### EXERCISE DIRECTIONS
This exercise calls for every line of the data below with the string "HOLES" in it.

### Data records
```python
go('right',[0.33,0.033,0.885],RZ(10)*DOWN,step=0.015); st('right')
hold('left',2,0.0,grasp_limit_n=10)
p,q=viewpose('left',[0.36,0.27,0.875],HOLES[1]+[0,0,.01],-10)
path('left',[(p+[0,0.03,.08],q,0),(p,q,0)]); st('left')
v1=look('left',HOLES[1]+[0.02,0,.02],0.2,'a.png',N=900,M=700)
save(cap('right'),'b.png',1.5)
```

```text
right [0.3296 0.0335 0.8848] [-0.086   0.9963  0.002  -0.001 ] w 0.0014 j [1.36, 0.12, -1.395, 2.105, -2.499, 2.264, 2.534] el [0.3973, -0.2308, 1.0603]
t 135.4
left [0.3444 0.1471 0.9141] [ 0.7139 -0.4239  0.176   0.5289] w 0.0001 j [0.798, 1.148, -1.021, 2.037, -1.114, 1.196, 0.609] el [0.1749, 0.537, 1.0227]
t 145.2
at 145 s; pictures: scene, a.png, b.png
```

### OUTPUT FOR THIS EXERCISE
p,q=viewpose('left',[0.36,0.27,0.875],HOLES[1]+[0,0,.01],-10)
v1=look('left',HOLES[1]+[0.02,0,.02],0.2,'a.png',N=900,M=700)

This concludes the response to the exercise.